I have two maps of the Iberian peninsula of Spanish provenance. The older one dates back to 1967 and the dark days of the monorchid murderer, Franco; the other is dated 1991. One of these shows the location of the ancient city of Gernika (Guernica), the other doesn't acknowledge the city's existence. I needn't bother to say which of the two is the true representation.
I was reminded of this while watching a programme on maps on BBC4. The series on cartography explains how maps were produced for political and propaganda purposes and were used as indicators of status and power.
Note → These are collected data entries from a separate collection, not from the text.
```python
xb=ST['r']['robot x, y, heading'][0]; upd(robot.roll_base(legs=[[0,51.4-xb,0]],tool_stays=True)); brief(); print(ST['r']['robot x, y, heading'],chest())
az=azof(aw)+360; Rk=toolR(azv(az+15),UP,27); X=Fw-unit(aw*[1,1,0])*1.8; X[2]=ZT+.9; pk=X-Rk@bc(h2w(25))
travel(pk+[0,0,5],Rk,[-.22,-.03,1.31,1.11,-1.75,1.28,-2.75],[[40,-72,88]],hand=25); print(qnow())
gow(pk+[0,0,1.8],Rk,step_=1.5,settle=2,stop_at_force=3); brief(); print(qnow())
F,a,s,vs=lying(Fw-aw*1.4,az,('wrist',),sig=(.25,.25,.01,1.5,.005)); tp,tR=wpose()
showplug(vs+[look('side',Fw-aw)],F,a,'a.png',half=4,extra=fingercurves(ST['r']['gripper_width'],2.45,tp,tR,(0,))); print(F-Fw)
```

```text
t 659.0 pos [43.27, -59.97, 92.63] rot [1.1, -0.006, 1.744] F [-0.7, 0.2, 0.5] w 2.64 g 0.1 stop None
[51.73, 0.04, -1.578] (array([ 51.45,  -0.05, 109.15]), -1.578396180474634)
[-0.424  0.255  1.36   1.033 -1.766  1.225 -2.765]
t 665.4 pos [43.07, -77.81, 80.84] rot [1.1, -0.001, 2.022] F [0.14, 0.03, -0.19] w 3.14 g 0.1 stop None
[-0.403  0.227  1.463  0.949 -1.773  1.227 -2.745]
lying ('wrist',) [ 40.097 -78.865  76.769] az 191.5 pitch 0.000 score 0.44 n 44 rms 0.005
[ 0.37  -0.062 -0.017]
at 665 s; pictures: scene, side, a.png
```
It made me wonder how well Israeli cartographers are coping in mapping a nation whose borders are elastic, and whose land mass includes territory claimed by Israel, but not recognised as Israeli by other nations. "Hold it, lads, here comes an update."
I also thought of all the extant nations that did not exist when I was born. Israel, Pakistan, Bangla Desh, Mali, Burkina Fasso, Vietnam, Taiwan, etc., etc. There are countries that didn't exist when my kids were at school; Eritrea, Moldova, Slovakia, Croatia. I believe Montenegro's a sovereign nation these days, but I'm not certain about that. Then there's the "Former Yugoslav Republic of Macedonia", whose name is the product of a Greek nightmare.
When my parents were in their infancy there was no Iraq, Kuwait, Jordan (or Transjordan) Czechoslovakia, Yugoslavia. So the cartographers will never be out of work, but how they must be praying for a less disputatious world population.
Countries come and go, and borders shift back and forth. I recall reading in one of Eric Hobsbawm's works that it was possible for an individual living in some district in the Carpathians in the late 19th and early 20th centuries to have been a denizen of five different countries without ever leaving their birthplace. Some borders are just lines on a map. So there was a pub on the border of Northern Ireland and the Republic which straddled the border. As closing time came in one local authority the patrons would move to the other end of the room and carry on drinking legally.
Then there was the bloke whose house straddled the border between Russia and Poland. He was ordered to claim citizenship of one or the other. He chose Poland, and when asked to explain his choice, said he couldn't stand the Russian winters.

2 comments:

r.s. said...

"Then there was the bloke whose house straddled the border between Russia and Poland. He was ordered to claim citizenship of one or the other. He chose Poland, and when asked to explain his choice, said he coudn't stand the Russian winters."

LMAO

Jemmy Hope said...

Your post brought my attention to the misspelling of "couldn't", r.s. I've sneakily corrected it.
Also I've learned the meaning of LMAO after looking it up.